INSI dedicates an entire section of its site to safety tips for journalists, suggesting they remain neutral and never carry firearms. It is also valuable to understand the history of the area and to take hostile environment courses before going into a conflict zone.

“The people that go to troubled areas of the world tend to be more experienced,” says Loong. “There is never total security, so it’s a matter of being vigilant and knowing the environment that can make the person respond more promptly to threats.”

The most valuable safety precaution is almost universally adopted by news agencies: foreign correspondents volunteer for potentially lethal assignments. “A lot of journalists weigh the dangers of accepting an assignment,” says Struck, “and legitimately decide the danger is not worth the story. Quite frankly, no story is worth being killed for.”

“Anytime we go to conflict zones,” adds Walmsley, “we do it with a great degree of caution.”

Safety organizations respond to the increase in deaths of journalists in any way possible. The CPJ says it protects journalists by publicly revealing abuses against the press, and by acting on behalf of imprisoned and threatened journalists in order to warn others where attacks are occurring. When news correspondents do get into trouble, it can intervene by notifying news organizations, government officials and human rights groups. Journalists in dire situations can also appeal to the CPJ Journalist Assistance Program, which is “intended to aid journalists who have been physically assaulted and need medical attention; those who need to go into hiding or exile to escape threats; and those in prison who have specific, material needs.”

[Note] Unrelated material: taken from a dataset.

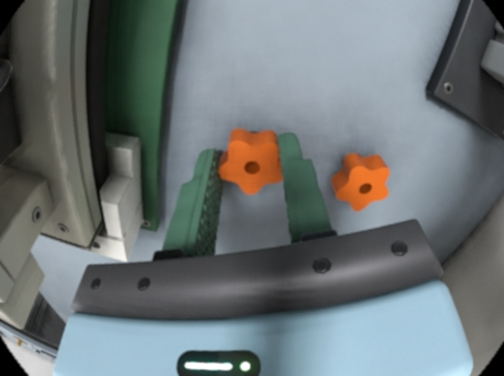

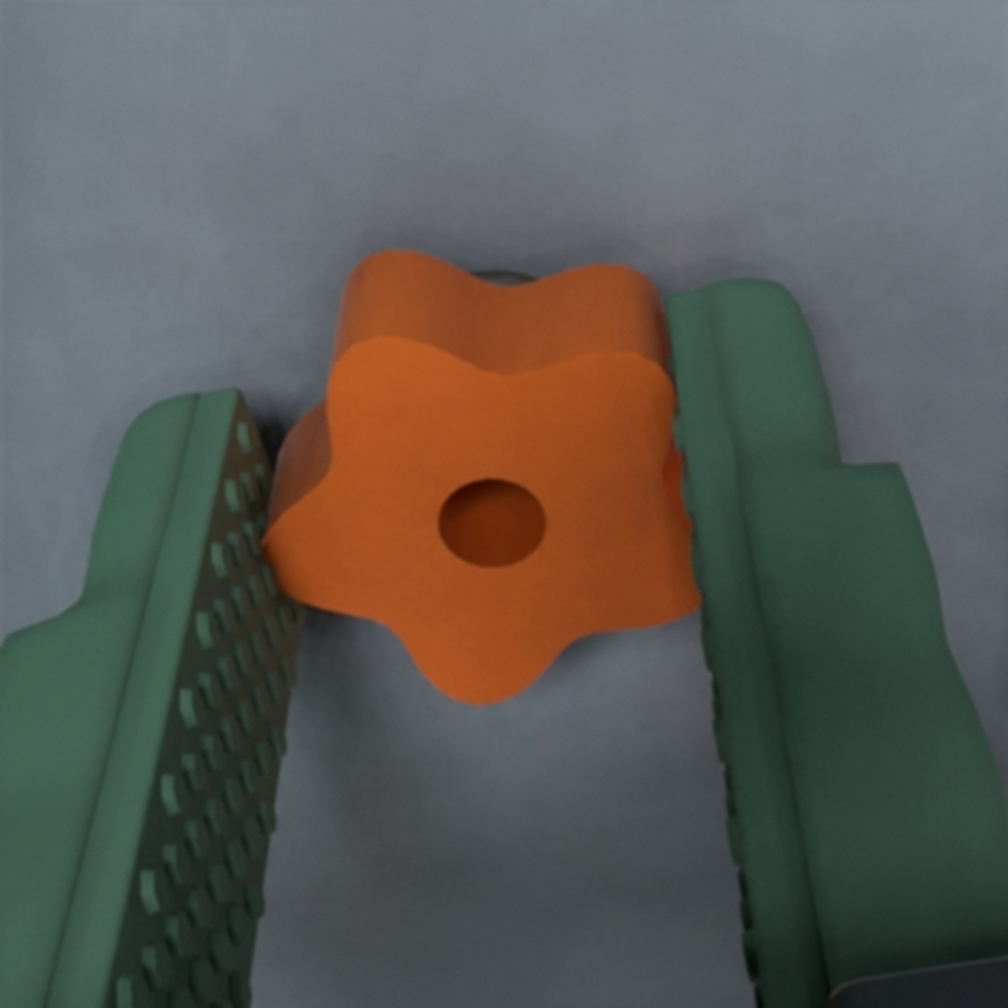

Few Canadian news organizations have their own foreign news departments, and as such aren’t quite as concerned with the alarming trend. Organizations that do, such as CBC, haven’t yet lost staff to hostile environments.

However, the increase in violence toward journalists cannot be ignored. Precautions are being taken, but as the last two years have shown, being careful only goes so far. “The challenges are ones we’ll continually face,” says Walmsley. “They’re not going to go away.”

The seven recent deaths not only prove Walmsley’s point, they also paint a grim forecast. “Hopefully, we don’t pay the same price this year,” he says, “but we may.”